Friday, April 14, 2017

Pink Cone Flowers

The art ladies came yesterday. We painted in acrylics from a picture I found on the Internet. Everyone's painting was different and fun. The ladies took their paintings home before I got a photo of them all together, but here is mine.
Mine was probably more realistic than the others, which is not necessarily a good thing. The original painting was more expressionistic. My ladies did great. Anyway, it was a fun painting.

On Wed. I took Mom to the doctor for a check-up. She is very healthy. I also took her to lunch and to have her nails done. She was fairly mean to me, but I had a better attitude, so we did okay. I'm getting pretty good at changing the subject and diverting her. Sometimes not. Sometimes it is easier to let her rant. Maybe that is less frustrating for her. Although, I thought we were going to get kicked out of the nail salon. Mom kept telling the pedicurist how to do her toes. The lady did not appreciate Mom's help. Then Mom launched in to how she herself  taught cosmetology, yada, yada, yada. Eventually Mom calmed down and let the lady do her job, and the lady became better with Mom. For a while there, I was for running out the door, but I stuck it out, and did okay.

At the doctor's office it was much the same with Mom telling the doctor why she has sores all over her face. She tells a story of how years ago a bucket of syrup fell out of the cabinet and hit her on the head. From that hit, she says that she has veins that run under her scalp and onto her face, neck, etc. and cause sores that ooze and dandruff and inch thick that she must scratch off. All of that is false and is from her mixed up thinking and dreaming, but there is no telling her any different. The doctor tried telling Mom that the sores would heal and be gone if Mom would just leave them alone. Mom told her that she herself was a cosmetologist and she knew...yada, yada. The doctor told Mom, "Well, I went to Medical school and I'm telling you...." I love this doctor. She is really great with Mom. It is sad there is no fix for the picking. It is just part of the dementia.

Mom's new kick (pun intended) is that she needs new shoes. While we were moving her to a new apartment a few weeks back, my sister asked if she could have some of the millions of shoes that mom has, but does not wear. Mom was so sweet - saying, "Why of course you can have them." Of course, I knew what would happen. Now Mom calls my sister several times a week wanting the shoes back. And now she wants to go shopping for new shoes. I figure I will take her next week so I can hopefully control the spending and keep her from buying high heels that are not appropriate for someone who has balance issues. Yeha.
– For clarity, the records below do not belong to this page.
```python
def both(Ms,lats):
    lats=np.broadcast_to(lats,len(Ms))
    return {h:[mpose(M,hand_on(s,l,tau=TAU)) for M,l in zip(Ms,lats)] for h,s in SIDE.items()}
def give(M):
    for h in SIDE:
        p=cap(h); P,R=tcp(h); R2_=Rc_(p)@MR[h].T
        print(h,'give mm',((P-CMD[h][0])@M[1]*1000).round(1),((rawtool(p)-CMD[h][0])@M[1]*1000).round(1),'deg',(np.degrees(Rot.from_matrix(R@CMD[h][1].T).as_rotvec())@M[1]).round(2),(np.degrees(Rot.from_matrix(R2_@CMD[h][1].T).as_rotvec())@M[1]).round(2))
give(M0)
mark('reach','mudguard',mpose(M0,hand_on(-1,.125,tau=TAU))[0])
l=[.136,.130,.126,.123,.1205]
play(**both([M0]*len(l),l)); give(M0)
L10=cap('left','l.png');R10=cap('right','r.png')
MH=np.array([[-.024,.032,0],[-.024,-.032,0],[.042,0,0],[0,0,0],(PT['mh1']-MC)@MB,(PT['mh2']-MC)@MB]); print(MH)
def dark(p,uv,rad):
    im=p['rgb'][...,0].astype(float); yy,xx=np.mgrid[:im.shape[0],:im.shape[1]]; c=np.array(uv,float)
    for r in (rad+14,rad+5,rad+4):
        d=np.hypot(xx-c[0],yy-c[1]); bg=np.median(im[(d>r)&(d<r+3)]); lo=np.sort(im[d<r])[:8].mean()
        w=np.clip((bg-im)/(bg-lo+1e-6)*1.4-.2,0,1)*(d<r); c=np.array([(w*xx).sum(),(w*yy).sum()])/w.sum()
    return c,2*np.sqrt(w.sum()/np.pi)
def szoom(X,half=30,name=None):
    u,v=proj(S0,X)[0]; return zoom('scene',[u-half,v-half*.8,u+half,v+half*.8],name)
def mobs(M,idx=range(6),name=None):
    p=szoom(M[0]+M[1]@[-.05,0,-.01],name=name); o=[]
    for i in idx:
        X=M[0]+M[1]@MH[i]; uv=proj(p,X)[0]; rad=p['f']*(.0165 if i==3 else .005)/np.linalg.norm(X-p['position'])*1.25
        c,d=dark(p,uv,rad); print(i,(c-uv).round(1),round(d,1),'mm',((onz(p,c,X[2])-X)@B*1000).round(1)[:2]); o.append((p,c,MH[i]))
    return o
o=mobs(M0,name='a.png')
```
I hope you don't mind my blogging about my mom. Sometimes it helps me to write these things out. Also, I want to remember things. And I want other people who go through things with their moms to know that they are not alone. I see things on TV shows more and more lately dealing with Alzheimer and dementia. They seem to portray people as sweet, but forgetful and lost. They have famous people on talk shows telling how their parent had/has Alzheimers and how they took care of their parent and all was hard, but peachy-keen. No one wants to talk about the anger and the depression and the difficulty in dealing with the disease. I love my mom, but I want to be up-front and realistic and hopefully helpful concerning my time with her.

5 comments:

Etienne said...
This comment has been removed by the author.
Jo Castillo said...

Dementia is not a happy time. My mom went from the nicest, non cussing, lady in the world to being critical and somewhat mean like my dad. The doctors at the time said they weren’t sure she had Alzheimer's, but that she could have missed my dad so much that she assumed his style. She would yell at people walking by her room and say, “You S…… b…..h, come in here and talk to me!” She had always played the piano by ear and she would get furious if we asked her to play. Anyway, she was lost to the dementia and I feel for you. Your stories bring back memories of my folks and that is good. The sad times then bring back the good times. My mom just loved to laugh and have fun. She was one of nine girls on the homestead!

Bag Blog said...

Jo, I think part of Mom's anger is with getting old. She doesn't like it that she can't drive or that she needs to live with assistance. She can't understand what is happening to her. She wants to blame it on someone. She was always a fun person. I want to think of her that way. But you are right, my mom is lost to the dementia.

Green Acres said...

Maybe she needs to move up to a retirement village. That is, a place where everything is a golf cart ride away.

It's not like a nursing home. Go ahead and spend the money, as you can't take it with you, and the kids don't deserve it, ha.

Bag Blog said...

Green Acres, Personally, that sounds great to me. My mom lives in an independent/assisted living apartment. I doubt she could handle anything more independent.